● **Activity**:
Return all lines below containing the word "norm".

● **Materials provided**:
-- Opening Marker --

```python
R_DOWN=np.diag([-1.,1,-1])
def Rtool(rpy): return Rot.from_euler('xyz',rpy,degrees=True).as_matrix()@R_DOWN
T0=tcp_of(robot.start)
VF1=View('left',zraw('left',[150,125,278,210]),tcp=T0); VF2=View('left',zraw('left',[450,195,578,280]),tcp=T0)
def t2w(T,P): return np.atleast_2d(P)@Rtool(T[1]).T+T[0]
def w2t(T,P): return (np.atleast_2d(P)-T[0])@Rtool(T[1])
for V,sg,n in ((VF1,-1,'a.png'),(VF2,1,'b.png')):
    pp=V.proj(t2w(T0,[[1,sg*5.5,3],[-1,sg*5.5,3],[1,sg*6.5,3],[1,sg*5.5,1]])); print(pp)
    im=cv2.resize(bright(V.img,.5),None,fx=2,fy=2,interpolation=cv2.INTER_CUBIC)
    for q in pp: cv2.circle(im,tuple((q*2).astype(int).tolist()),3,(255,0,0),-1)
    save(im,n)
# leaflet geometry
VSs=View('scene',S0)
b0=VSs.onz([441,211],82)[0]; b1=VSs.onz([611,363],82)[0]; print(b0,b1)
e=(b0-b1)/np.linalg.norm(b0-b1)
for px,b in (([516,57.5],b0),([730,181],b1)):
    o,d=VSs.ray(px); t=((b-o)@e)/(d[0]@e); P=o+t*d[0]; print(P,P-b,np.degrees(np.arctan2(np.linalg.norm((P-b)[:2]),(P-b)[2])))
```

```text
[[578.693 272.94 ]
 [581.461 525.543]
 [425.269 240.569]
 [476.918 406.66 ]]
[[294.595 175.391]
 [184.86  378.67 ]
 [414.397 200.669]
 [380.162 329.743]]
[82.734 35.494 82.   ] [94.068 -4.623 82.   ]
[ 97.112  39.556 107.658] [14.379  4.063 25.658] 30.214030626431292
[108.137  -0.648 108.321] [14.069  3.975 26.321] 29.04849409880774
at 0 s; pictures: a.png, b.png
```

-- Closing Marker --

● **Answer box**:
e=(b0-b1)/np.linalg.norm(b0-b1)
    o,d=VSs.ray(px); t=((b-o)@e)/(d[0]@e); P=o+t*d[0]; print(P,P-b,np.degrees(np.arctan2(np.linalg.norm((P-b)[:2]),(P-b)[2])))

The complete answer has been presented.